A promissory note is a written agreement or contract between two parties in which the creditor agrees to pay back at determined intervals a sum of money to a lender. Promissory notes include, but are not limited to, money given for student loans, car loans, and personal loans. Promissory notes are either secured or unsecured by collateral. It is preferable for a note to be secured by collateral so that if the creditor does not make timely payments the lender will receive something of value to cover the loan.
If the creditor fails to timely pay under the promissory note, the creditor is in default. The lender has several remedies at this point in time. Although not obligated to do so, the lender may work with the creditor on an extension of time to repay under the loan. The lender could chose to foreclose on the loan, which means that the lender can request that the money be paid back in full right away. Usually, this is accomplished via a phone call and/or sending a demand letter via certified mail.
If the creditor cannot pay, then the lender can repossess the collateral, if any. The lender may do this itself or hire a professional agency to do so. The collateral can be sold to satisfy the loan. If the proceeds of the sale exceed the amount owed, then the remainder is given back to the creditor less any expenses.

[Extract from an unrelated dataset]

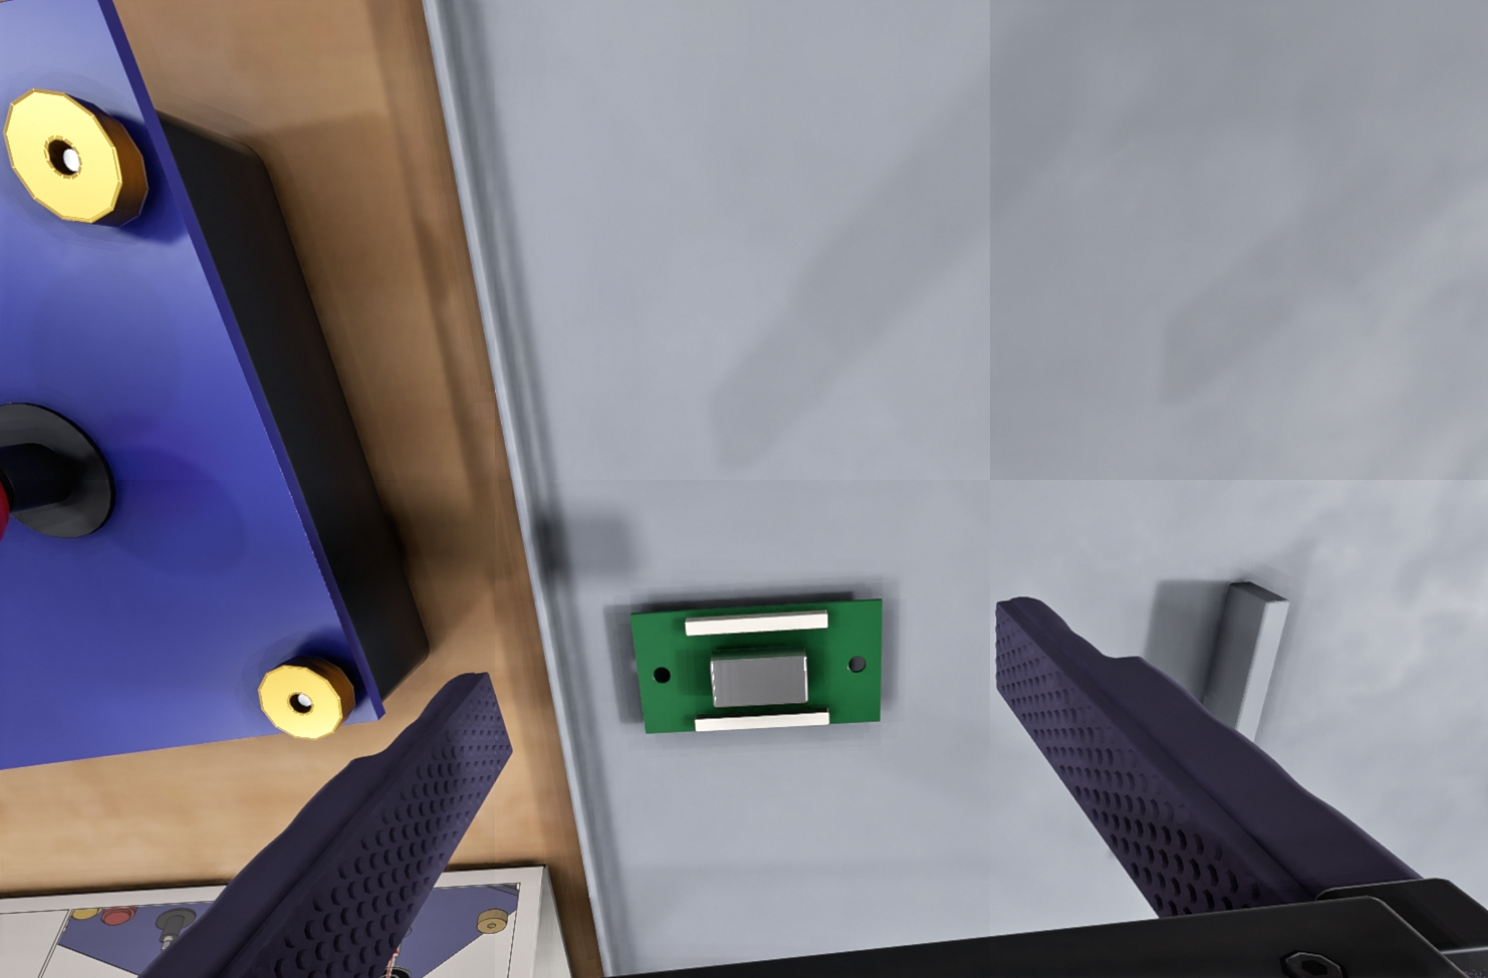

If the proceeds do not cover the amount owed, then the lender can file a lawsuit for any remaining balance owed plus filing fees, service fees, etc. If the promissory note is not secured by collateral, then the lender may file a lawsuit for breach of contract.
Once a judgment is entered against the creditor, then the lender may need to expend further avenues if the creditor still fails to pay. For example, the creditor may engage the services of a professional collection agency to enforce collection. The creditor may also seek to garnish the creditor’s wages by initiating a garnishment action. In addition, the creditor may sell the promissory note to an entity that specializes in buying notes and attempting to collect on the debt in that fashion. Finally, the creditor may decide to write off the loan as a loss for tax purposes. Depending on the amount of the debt, the creditor may be required to claim any forgiven debt as income and pay tax on it.
If a lender decides to file a lawsuit to enforce the promissory note, it is wise to consult with an attorney before doing so.